# Treating Chronic Pain in Buprenorphine Patients in Primary Care Settings

> **NIH NIH R01** · BOSTON UNIVERSITY MEDICAL CAMPUS · 2021 · $757,372

## Abstract

ABSTRACT
Nearly half a million Americans receive buprenorphine for opioid use disorder (OUD). More than 40% of those
seeking treatment with buprenorphine have pain that interferes with daily activities and affects drug treatment
outcomes, yet no effective non-pharmacological therapies exist to improve pain outcomes. Developing a novel
pain treatment is complicated by the fact that among opioid dependent patients, pain often co-occurs with
depression. We developed a collaborative primary care approach, entitled TOPPS (Treating Opioid Patients’
Pain and Sadness), in which behavioral health specialists and primary care providers share a unified plan for
addressing pain and depression in patients receiving buprenorphine. The newly developed intervention
integrates and builds upon behavior therapy for chronic pain and depression with the aim of reducing
behavioral avoidance and increasing behavioral activation. In our pilot work, we demonstrated that TOPPS
meets standards of feasibility and preliminary efficacy and, building on our R34 findings, we now propose a
randomized controlled trial of TOPPS compared to a health education contact-control condition among 250
persons with OUD recruited from two primary care-based buprenorphine programs.
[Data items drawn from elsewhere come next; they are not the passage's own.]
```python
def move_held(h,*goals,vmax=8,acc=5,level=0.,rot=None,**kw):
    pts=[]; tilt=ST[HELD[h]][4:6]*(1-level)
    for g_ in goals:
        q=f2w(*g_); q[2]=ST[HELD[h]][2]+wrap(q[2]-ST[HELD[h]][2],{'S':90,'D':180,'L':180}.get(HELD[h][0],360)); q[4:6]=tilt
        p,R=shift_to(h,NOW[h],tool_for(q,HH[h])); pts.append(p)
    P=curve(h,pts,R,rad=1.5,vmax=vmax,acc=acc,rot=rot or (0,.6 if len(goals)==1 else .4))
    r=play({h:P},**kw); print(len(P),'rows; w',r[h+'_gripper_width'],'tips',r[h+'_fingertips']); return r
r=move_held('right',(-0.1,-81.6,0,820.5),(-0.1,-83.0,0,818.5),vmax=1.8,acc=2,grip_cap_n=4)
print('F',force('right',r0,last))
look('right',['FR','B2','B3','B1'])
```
We will provide both
interventions over three months and follow participants for a total of 12 months in order to observe both short-
term and longer-term effects of TOPPS. P
ain-related
interference with physical and psychosocial functioning
(“pain interference”), pain severity and depression will be the primary outcome variables assessed, and
buprenorphine treatment retention will be the secondary outcome variable. Our goal is for this research to
result in the incorporation into buprenorphine care of theoretically-driven, empirically-tested therapy for patients
with pain and depressive symptoms. We believe that TOPPS will lead to improved pain, depression, and
substance use outcomes, and can utilize providers available within buprenorphine programs, broadening the
disseminability of this novel intervention and heightening its public health impact nationally and internationally.

## Key facts

- **NIH application ID:** 10098313
- **Project number:** 5R01DA045695-03
- **Recipient organization:** BOSTON UNIVERSITY MEDICAL CAMPUS
- **Principal Investigator:** Michael D Stein
- **Activity code:** R01 (R01, R21, SBIR, etc.)
- **Funding institute:** NIH
- **Fiscal year:** 2021
- **Award amount:** $757,372
- **Award type:** 5
- **Project period:** 2019-02-15 → 2024-01-31

## Primary source

NIH RePORTER: https://reporter.nih.gov/project-details/10098313

## Citation

> US National Institutes of Health, RePORTER application 10098313, Treating Chronic Pain in Buprenorphine Patients in Primary Care Settings (5R01DA045695-03). Retrieved via AI Analytics 2026-05-22 from https://api.ai-analytics.org/grant/nih/10098313. Licensed CC0.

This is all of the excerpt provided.